Vous êtes nombreux ici, vous vous agitez sous le blanc verdâtre du cuir crânien.
Drôle de chose assoiffée et exsangue à vouloir vivre mille vies, vous me happez vers des lieux où je crois m'être rendue il y a déjà des siècles.

Ce que je raconte, vois-tu, ce sont des couleuvres. De petits signaux pour dire sans dire ce qui m'émeut, me tracasse, et là où ça m’abîme. Pour porter hors de moi le plat de nouilles noires et molles qui se cuisine dans mon estomac bouillant quand je me mêle à l'autre. 
Je n'aime peut être rien autant qu'observer vivre mes semblables et l'étonnement sans cesse renouvelé qu'ils provoquent en moi. 
Il m'en coûte un repos essentiel, mais lorsque je capte ce tout petit détail du visage qui s'incline, la grâce de ce qui fuit au travers, comment la lumière a percé et le battement léger d'un œil qui fatigue de cet instant où l'on s'interroge sur soi-même : "ne suis-je pas monstrueux ?", et bien, enfin, je me sens liée.
Qu'ils me rassurent ces abandons furtifs, lorsque je perçois qu'à l'intérieur, vous êtes livrés aux mêmes bouillons.
Il y a aussi parfois, des attractions plus fortes. Mais l'on sait bien que c'est le nœud de chaque drame. 
Par la vitre du bus, sous un ciel brouillé, nous suivons le lit d'un fleuve couleur chlorophylle. Je pense à son visage en traversant la Suisse. [combien d'histoires et de secrets se sont installés sur ses épaules pour qu'elle ait autant d'ampleur ?].
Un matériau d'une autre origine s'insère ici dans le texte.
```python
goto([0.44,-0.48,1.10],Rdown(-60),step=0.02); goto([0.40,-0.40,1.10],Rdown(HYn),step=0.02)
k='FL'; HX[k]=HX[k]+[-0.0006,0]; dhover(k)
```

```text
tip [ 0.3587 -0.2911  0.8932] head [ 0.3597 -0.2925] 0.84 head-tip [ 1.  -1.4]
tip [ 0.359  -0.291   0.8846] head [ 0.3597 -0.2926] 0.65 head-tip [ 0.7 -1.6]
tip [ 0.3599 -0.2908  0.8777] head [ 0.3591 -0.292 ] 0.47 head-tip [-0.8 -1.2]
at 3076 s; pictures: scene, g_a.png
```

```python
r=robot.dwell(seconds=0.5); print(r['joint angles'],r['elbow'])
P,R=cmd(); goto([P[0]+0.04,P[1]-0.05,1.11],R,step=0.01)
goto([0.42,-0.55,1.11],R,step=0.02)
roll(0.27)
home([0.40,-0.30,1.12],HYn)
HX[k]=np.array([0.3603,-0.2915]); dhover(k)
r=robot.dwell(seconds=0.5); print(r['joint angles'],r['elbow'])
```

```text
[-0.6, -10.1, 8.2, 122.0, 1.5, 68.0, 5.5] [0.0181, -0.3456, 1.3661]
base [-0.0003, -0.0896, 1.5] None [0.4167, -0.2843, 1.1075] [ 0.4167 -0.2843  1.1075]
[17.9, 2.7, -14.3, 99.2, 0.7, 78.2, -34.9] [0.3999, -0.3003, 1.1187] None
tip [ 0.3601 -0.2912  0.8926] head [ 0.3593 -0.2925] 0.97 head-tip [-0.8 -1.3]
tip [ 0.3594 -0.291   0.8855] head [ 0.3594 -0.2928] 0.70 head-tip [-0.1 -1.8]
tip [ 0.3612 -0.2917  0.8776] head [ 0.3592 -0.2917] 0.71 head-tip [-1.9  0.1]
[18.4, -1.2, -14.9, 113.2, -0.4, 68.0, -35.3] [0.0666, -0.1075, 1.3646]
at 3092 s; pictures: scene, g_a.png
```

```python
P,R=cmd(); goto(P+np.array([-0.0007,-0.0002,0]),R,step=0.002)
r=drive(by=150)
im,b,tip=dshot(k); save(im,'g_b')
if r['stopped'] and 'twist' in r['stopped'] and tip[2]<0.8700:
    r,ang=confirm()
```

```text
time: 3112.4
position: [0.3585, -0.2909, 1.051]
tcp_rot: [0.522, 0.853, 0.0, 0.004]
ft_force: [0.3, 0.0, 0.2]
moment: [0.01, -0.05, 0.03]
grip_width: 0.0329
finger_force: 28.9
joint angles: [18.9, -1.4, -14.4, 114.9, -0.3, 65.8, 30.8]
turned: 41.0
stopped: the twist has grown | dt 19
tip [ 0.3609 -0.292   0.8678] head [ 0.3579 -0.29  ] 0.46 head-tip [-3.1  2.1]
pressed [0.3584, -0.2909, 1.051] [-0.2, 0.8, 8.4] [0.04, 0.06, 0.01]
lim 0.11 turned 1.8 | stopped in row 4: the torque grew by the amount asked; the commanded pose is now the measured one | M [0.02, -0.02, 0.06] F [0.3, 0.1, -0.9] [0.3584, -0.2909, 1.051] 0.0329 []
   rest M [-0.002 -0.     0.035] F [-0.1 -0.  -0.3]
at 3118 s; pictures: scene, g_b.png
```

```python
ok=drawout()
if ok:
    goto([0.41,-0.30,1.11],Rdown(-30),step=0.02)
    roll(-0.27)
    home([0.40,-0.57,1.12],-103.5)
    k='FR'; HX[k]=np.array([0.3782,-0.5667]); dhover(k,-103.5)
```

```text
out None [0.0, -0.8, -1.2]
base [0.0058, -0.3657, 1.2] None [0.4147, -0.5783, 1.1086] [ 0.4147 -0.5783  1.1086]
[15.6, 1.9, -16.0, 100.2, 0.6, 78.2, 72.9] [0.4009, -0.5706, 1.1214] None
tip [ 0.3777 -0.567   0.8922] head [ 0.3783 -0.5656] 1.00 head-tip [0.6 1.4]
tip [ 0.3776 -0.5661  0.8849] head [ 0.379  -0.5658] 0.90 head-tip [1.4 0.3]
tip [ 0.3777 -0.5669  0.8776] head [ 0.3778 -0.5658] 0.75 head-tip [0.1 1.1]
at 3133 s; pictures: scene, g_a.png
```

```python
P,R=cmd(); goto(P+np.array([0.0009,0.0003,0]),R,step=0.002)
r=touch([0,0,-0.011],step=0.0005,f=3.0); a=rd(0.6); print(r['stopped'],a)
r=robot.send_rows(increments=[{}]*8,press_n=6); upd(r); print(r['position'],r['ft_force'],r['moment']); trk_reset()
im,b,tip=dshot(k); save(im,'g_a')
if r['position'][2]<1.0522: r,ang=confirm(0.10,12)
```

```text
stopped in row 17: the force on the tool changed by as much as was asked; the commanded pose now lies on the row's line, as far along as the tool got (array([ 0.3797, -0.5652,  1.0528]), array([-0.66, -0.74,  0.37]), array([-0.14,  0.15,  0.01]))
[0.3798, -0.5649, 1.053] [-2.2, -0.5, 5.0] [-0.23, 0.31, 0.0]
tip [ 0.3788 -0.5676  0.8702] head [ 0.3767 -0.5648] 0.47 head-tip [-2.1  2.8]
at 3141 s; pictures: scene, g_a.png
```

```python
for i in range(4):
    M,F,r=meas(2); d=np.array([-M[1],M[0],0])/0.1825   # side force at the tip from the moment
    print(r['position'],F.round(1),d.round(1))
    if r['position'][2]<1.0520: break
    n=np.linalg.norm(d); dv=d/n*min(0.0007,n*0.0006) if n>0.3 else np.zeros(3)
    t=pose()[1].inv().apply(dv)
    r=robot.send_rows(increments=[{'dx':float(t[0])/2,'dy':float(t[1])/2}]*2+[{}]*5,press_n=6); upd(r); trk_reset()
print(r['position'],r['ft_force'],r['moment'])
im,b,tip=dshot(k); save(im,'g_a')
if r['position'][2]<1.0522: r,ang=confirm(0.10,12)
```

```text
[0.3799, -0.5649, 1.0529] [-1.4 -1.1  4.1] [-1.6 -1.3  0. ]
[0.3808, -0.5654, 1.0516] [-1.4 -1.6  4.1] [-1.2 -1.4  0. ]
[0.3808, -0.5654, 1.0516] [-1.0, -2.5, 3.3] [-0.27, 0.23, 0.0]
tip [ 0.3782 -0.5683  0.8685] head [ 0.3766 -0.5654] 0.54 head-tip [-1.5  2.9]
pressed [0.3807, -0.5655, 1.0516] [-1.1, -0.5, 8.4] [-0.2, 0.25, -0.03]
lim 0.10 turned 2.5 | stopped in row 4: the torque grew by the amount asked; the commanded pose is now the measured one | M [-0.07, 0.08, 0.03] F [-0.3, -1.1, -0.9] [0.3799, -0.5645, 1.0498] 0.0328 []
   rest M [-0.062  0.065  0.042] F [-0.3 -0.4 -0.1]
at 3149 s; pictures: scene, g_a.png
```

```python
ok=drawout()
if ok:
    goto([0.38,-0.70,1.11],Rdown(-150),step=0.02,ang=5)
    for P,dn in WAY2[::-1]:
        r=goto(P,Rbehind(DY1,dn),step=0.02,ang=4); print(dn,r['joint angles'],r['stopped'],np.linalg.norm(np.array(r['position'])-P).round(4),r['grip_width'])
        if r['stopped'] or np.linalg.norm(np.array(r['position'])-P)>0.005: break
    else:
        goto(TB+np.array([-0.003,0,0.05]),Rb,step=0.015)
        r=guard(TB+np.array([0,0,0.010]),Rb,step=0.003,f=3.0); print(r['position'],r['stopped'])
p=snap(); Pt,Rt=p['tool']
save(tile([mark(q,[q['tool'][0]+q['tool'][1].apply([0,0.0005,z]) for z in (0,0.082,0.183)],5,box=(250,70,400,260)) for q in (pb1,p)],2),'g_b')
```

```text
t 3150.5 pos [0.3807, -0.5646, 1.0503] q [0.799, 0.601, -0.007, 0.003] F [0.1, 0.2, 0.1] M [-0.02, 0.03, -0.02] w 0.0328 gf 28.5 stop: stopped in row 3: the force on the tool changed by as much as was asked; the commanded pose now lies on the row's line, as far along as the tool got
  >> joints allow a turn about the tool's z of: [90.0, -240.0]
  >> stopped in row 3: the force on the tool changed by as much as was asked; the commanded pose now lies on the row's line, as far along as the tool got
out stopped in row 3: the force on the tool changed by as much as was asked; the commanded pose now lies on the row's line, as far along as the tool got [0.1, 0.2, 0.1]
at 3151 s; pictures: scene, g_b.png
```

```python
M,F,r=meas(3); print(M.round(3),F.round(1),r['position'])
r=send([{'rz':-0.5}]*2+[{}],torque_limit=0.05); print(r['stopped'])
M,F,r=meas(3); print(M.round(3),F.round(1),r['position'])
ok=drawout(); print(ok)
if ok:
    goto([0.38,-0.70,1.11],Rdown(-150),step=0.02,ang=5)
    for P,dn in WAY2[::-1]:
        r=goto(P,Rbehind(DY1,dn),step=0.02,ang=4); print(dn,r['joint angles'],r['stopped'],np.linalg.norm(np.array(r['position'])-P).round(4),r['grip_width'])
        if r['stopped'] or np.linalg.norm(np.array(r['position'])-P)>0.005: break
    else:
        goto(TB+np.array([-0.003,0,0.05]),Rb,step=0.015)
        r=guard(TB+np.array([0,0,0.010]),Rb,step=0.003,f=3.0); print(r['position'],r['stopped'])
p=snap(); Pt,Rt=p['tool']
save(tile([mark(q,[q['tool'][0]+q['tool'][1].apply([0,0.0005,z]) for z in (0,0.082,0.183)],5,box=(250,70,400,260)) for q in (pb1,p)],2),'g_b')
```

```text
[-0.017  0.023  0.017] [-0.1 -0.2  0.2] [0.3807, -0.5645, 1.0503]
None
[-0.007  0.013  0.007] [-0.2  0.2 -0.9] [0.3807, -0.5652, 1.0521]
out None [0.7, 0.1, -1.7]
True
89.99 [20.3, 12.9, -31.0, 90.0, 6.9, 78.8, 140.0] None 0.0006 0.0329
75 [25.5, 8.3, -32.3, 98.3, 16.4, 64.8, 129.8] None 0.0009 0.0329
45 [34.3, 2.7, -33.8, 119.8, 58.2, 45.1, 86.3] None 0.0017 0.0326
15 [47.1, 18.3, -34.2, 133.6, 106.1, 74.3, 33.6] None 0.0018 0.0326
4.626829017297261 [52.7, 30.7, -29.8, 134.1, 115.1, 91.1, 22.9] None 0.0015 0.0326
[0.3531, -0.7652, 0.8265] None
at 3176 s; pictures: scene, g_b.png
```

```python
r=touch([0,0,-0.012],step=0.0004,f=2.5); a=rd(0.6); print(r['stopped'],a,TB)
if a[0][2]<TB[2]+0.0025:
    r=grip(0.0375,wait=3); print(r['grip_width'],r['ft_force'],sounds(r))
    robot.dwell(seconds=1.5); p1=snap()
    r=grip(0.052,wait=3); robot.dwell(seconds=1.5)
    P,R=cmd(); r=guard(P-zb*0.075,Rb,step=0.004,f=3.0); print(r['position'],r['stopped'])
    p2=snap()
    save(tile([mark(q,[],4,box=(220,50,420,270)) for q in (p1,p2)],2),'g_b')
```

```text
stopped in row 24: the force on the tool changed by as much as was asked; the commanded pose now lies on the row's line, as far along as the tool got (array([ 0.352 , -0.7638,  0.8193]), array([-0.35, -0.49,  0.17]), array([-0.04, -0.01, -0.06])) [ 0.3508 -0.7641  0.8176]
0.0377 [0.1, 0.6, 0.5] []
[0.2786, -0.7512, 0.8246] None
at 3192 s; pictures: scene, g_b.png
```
Et toi où es-tu? Qui hantes-tu de ton regard si aimé ? Grimpes-tu à ton arbre à Saïgon ?

À deux reprises dans la cuisine, m'affairant au ménage, cuivre récurant la fonte, au milieu des effluves de vinaigre et de bois mouillé, le vent tiède par la fenêtre ouverte a transporté jusqu'à moi cette odeur de lilas.
Pendant les nuits, encore ton corps comme une carcasse. Je repense à tes blagues : "Que prends-tu pour le dessert ?", tu répondais pour rire ; "Donne moi an half banana".